Más allá de la diplomacia, América Latina representa un espacio económico estratégico para Canadá. Ottawa busca reforzar su integración con la Alianza del Pacífico, integrada por Chile, Colombia, México y Perú.

El comercio con estos países superó los 52 mil millones de dólares en 2021, mientras que las inversiones canadienses en la región superaron los 65 mil millones, especialmente en minería, energía y servicios financieros.

Sin embargo, estas relaciones económicas conviven con preocupaciones sobre retrocesos democráticos en algunos países y con la expansión de iniciativas de seguridad impulsadas por Washington, como el programa regional conocido como “Escudo de las Américas”.

El refugio del multilateralismo

Ante este escenario, especialistas consideran que la principal defensa de Canadá sigue siendo el sistema internacional basado en normas.

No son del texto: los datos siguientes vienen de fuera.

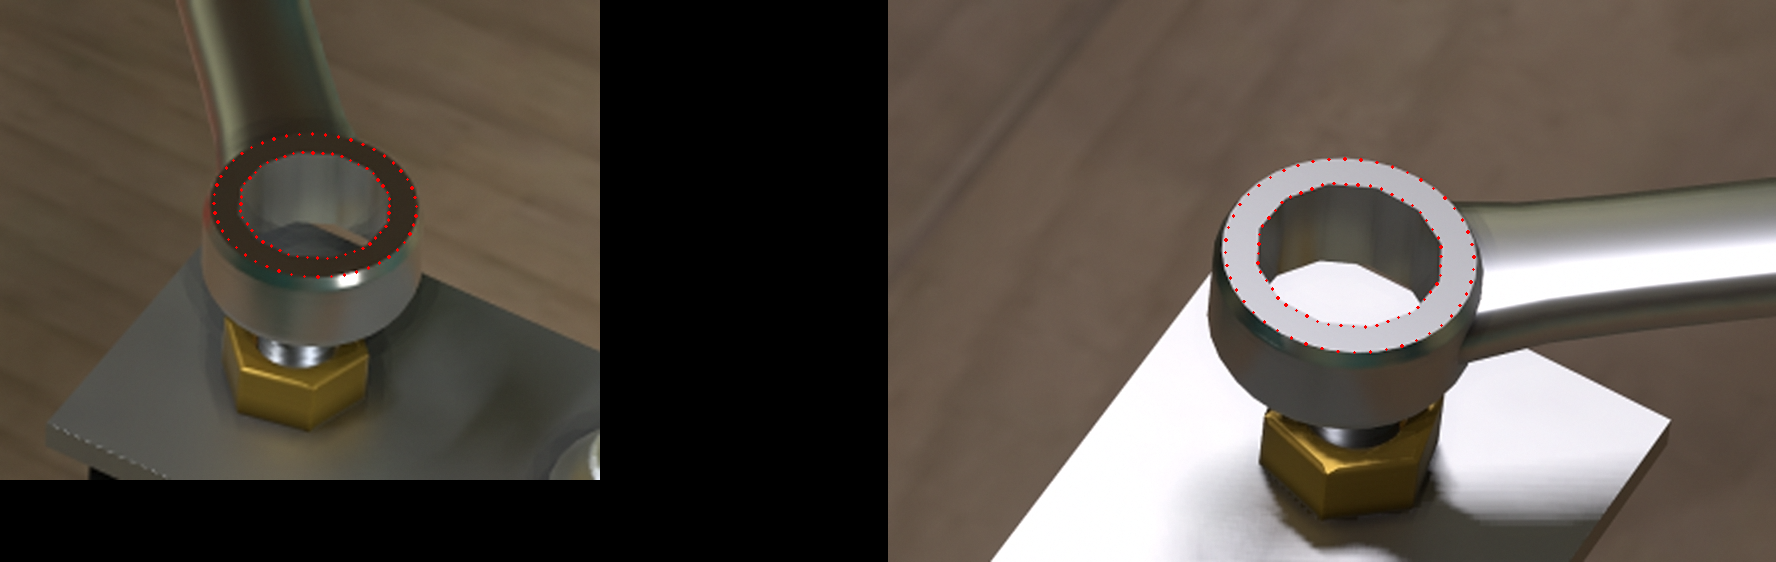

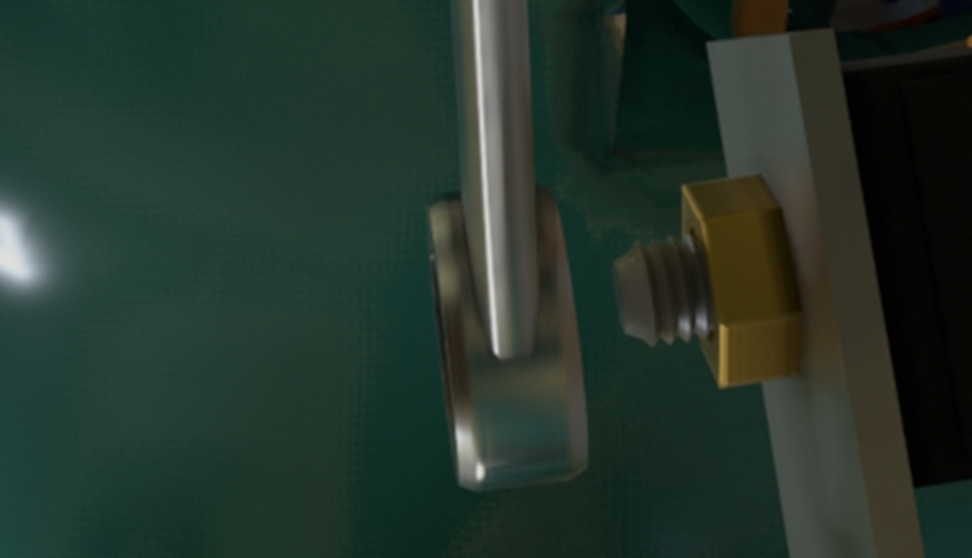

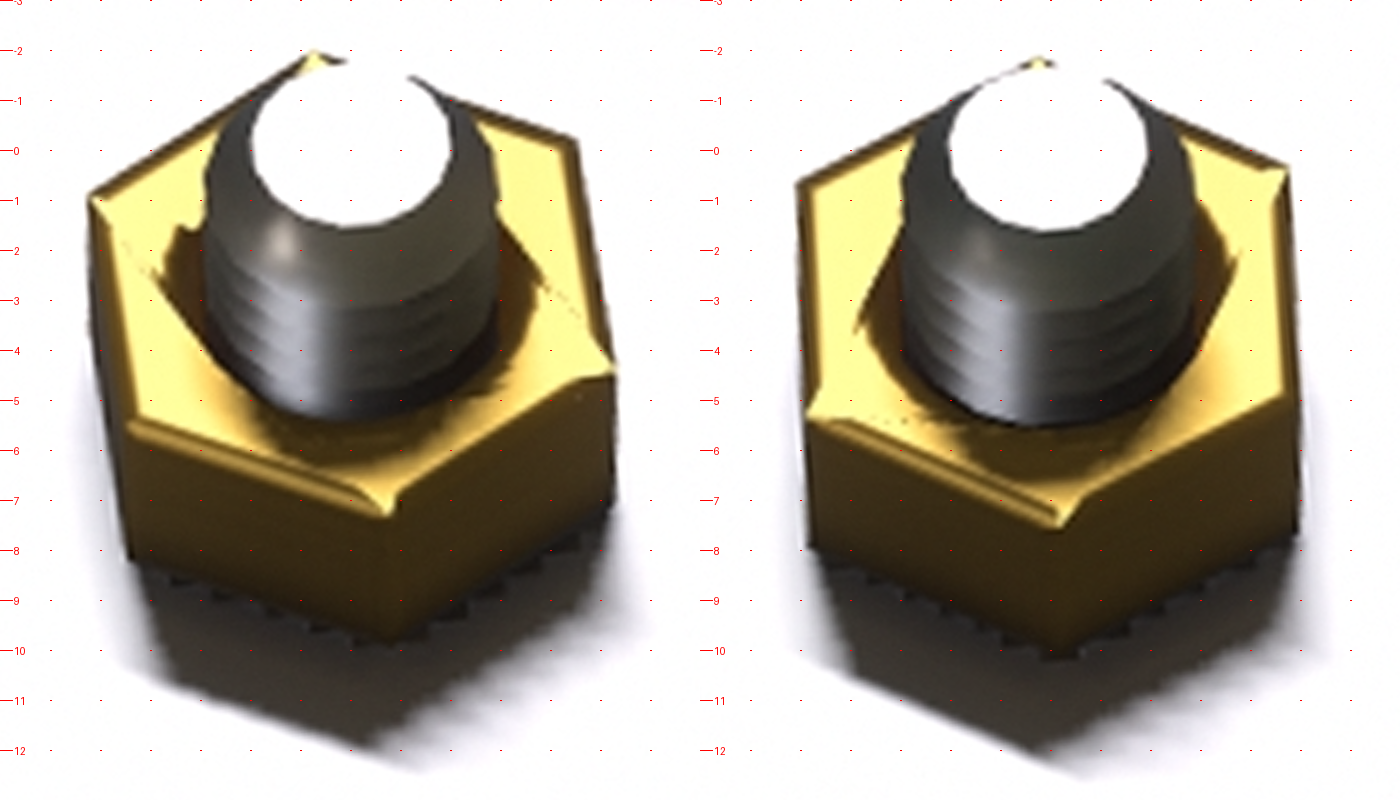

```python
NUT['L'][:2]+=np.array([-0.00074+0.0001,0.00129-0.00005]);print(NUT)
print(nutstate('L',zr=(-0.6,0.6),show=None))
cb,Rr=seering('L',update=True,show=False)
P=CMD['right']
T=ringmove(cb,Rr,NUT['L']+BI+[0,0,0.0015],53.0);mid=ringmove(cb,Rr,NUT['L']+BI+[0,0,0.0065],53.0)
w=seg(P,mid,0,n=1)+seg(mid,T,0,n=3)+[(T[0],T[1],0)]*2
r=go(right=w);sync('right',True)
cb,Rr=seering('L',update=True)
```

Sin embargo, el jurista Bernard Duhaime ha señalado una paradoja: aunque Canadá se incorporó a la Organización de los Estados Americanos en 1990, todavía no ha ratificado los principales tratados del sistema interamericano ni reconoce plenamente la jurisdicción de la Corte Interamericana de Derechos Humanos.

Un equilibrio difícil

Para analistas y diplomáticos, la política canadiense hacia América Latina refleja un delicado equilibrio entre intereses económicos, cautela frente a Estados Unidos y defensa del multilateralismo.

En un mundo marcado por conflictos y rivalidades geopolíticas crecientes, Ottawa intenta mantener su identidad como potencia media comprometida con la cooperación internacional. Sin embargo, su margen de maniobra en el continente americano continúa condicionado por la influencia de su poderoso vecino del sur.